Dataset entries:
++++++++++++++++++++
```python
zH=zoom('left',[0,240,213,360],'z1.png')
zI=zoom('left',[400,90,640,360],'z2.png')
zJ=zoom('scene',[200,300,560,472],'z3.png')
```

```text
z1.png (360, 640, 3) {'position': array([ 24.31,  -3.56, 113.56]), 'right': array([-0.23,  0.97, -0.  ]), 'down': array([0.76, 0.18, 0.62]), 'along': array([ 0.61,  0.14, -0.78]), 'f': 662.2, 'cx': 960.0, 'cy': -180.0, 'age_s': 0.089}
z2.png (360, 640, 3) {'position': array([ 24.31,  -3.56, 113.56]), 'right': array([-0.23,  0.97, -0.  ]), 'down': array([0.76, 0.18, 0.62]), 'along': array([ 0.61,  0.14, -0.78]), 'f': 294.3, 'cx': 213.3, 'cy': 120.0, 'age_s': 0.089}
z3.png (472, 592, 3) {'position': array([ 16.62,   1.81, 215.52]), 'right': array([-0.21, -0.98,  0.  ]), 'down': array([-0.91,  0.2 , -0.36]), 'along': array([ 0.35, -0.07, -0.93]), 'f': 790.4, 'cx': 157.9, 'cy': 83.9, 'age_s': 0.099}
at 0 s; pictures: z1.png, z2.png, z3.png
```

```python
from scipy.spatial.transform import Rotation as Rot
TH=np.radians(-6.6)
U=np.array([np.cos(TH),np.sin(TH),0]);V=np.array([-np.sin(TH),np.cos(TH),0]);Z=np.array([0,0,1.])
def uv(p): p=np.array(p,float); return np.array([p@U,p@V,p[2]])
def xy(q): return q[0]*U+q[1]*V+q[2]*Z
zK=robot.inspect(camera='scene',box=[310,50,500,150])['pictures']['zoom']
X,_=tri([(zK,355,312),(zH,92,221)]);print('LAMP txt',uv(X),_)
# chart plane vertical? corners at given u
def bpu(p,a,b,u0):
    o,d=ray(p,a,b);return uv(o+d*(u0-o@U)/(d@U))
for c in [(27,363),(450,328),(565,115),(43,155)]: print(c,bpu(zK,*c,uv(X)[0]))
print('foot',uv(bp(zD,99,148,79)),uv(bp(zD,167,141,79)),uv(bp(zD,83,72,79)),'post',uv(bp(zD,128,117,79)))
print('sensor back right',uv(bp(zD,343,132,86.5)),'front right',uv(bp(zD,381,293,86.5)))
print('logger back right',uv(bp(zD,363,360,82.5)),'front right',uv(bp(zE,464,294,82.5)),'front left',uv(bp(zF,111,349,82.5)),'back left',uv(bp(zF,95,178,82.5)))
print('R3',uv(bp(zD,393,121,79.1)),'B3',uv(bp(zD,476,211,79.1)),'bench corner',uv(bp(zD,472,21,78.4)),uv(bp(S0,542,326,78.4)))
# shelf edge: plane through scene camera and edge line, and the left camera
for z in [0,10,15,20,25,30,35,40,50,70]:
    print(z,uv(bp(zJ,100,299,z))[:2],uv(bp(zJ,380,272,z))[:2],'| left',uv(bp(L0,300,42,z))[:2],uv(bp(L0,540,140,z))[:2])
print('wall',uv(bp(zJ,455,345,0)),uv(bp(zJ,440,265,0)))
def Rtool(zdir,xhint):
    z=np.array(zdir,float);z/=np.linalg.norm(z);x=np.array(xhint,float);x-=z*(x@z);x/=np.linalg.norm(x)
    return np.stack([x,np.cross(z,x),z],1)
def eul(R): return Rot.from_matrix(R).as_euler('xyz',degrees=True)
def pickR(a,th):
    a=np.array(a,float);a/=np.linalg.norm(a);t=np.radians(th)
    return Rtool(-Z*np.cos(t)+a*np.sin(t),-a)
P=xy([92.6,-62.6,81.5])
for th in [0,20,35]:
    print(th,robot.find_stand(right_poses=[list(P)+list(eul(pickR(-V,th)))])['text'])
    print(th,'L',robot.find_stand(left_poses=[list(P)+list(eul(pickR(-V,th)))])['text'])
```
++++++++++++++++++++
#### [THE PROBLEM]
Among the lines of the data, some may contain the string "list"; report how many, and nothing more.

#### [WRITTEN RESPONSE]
2